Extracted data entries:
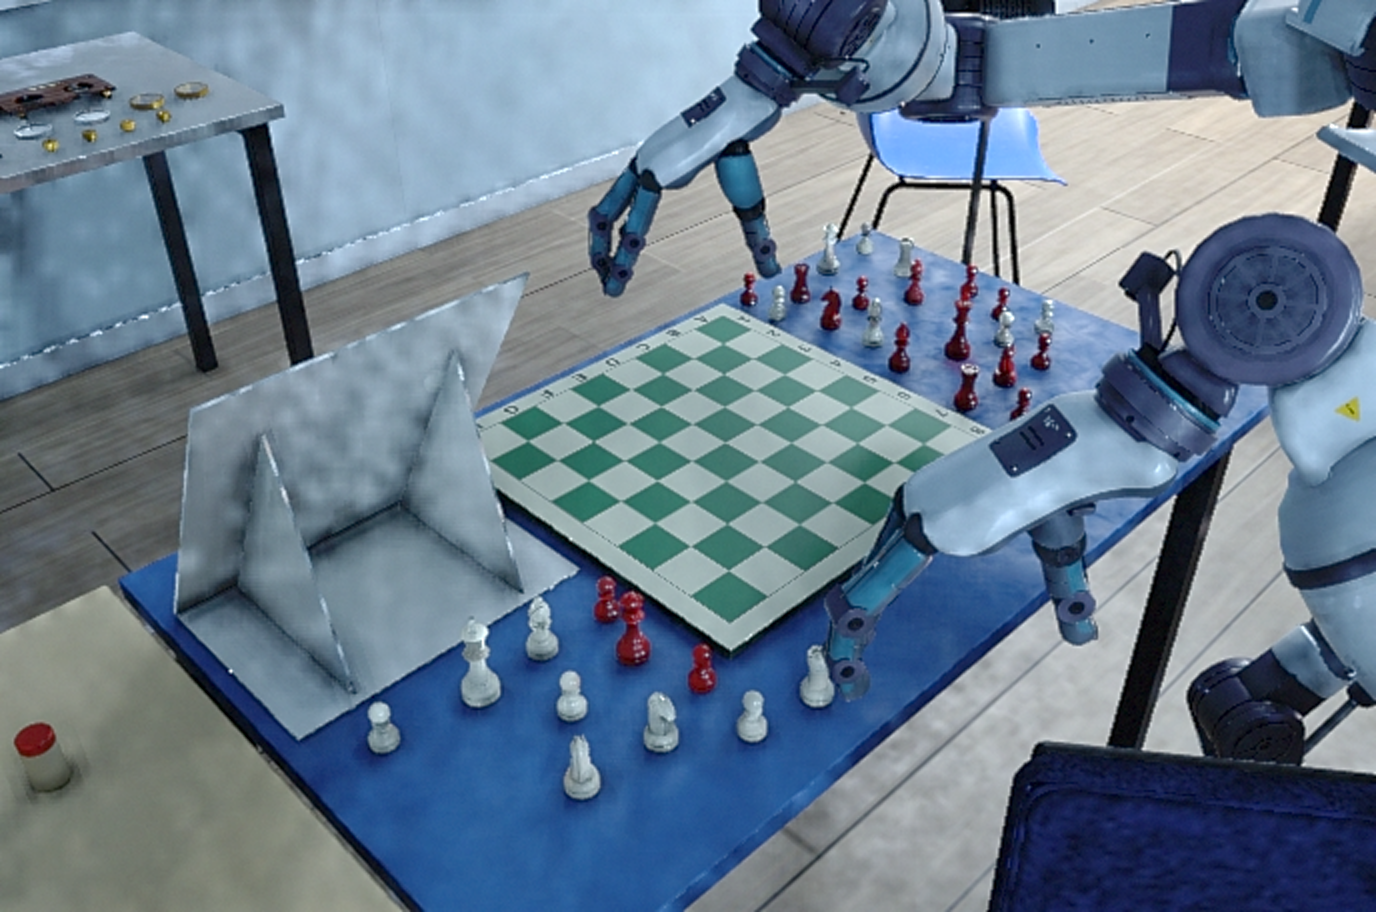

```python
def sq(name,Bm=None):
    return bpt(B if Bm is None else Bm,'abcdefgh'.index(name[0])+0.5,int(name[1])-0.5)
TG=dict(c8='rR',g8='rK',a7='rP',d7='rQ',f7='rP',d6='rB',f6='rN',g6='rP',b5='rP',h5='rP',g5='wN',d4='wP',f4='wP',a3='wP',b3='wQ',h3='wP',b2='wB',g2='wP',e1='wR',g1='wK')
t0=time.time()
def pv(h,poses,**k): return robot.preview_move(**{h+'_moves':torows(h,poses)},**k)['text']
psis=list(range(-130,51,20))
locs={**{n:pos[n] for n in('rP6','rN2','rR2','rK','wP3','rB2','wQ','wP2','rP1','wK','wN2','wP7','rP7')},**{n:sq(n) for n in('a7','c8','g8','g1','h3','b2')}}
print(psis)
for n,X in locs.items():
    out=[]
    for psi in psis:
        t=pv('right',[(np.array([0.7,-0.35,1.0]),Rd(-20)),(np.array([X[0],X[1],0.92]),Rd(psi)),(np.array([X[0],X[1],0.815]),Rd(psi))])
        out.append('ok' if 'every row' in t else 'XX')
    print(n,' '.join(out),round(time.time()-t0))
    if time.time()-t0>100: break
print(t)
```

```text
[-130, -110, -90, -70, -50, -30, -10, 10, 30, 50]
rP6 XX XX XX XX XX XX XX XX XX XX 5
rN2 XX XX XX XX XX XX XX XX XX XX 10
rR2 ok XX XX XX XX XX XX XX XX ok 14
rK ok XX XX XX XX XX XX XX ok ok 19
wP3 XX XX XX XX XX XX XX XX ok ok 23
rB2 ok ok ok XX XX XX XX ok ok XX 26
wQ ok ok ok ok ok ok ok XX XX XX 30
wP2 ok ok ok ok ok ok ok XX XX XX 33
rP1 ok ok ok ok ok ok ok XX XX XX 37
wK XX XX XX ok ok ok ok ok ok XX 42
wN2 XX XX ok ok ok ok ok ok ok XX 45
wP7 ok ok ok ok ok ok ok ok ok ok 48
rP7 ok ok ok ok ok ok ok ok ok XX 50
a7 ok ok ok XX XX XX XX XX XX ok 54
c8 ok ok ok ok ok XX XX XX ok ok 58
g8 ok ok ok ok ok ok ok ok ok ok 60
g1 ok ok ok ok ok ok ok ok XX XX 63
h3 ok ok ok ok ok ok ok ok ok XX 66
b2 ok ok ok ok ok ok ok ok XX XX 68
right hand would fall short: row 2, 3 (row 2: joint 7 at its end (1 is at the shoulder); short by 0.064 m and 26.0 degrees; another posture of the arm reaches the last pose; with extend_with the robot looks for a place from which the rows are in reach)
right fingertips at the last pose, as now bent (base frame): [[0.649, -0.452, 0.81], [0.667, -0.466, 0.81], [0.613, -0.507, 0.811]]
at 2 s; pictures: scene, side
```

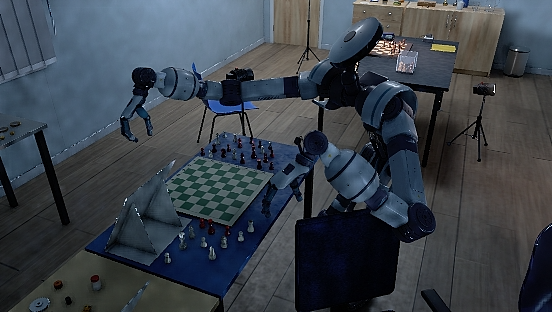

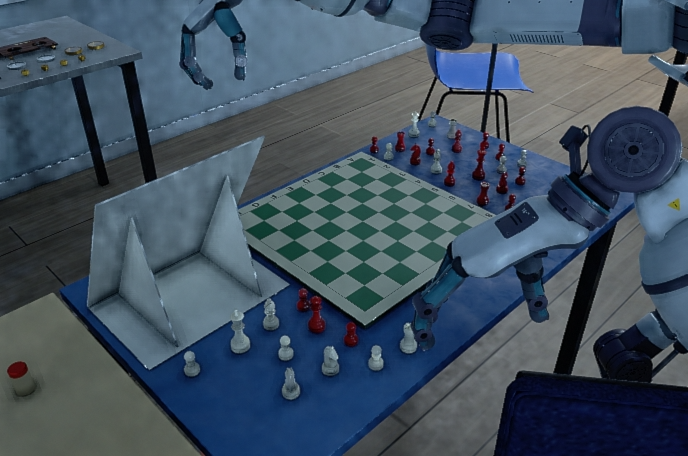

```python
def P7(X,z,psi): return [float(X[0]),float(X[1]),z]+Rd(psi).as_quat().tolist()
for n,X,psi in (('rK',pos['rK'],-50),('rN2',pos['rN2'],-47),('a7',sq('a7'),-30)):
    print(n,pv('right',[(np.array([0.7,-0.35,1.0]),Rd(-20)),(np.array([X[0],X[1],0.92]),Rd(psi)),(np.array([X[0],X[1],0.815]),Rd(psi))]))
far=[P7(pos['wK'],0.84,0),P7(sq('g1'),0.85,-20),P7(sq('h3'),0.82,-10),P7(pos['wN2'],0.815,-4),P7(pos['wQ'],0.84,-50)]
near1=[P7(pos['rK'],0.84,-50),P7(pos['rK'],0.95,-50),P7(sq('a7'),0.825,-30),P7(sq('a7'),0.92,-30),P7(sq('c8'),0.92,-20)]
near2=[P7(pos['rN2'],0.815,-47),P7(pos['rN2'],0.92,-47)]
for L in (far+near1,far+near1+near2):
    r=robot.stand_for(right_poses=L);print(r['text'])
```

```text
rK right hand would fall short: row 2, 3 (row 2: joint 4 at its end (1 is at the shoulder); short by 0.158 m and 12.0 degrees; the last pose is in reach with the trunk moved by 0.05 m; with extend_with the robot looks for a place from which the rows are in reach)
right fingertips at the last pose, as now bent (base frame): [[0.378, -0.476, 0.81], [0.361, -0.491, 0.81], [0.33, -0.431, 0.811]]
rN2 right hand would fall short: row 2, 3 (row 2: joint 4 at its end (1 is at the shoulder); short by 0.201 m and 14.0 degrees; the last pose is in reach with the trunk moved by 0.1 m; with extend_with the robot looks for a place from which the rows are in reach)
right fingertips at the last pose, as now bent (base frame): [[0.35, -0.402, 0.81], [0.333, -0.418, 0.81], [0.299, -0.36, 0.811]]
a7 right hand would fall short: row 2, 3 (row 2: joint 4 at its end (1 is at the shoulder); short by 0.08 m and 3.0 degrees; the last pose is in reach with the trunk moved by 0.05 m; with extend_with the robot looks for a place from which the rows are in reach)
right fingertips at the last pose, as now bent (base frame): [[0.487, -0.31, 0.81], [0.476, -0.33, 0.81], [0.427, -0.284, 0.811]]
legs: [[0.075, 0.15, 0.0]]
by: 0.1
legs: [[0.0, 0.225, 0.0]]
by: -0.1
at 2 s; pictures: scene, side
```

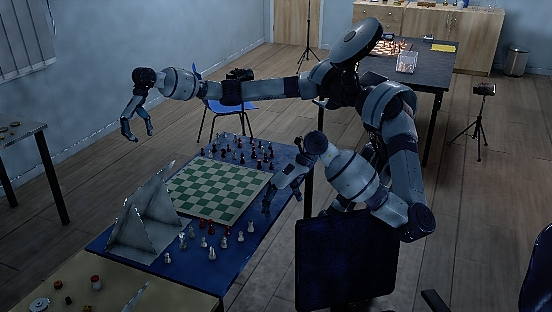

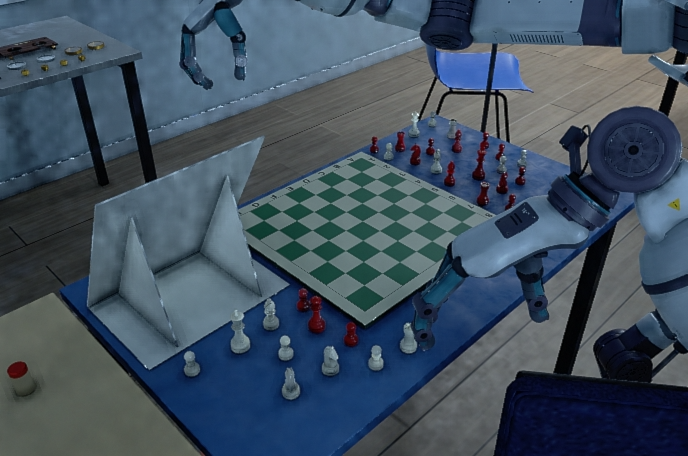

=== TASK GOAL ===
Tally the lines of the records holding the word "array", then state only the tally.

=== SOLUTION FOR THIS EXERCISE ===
2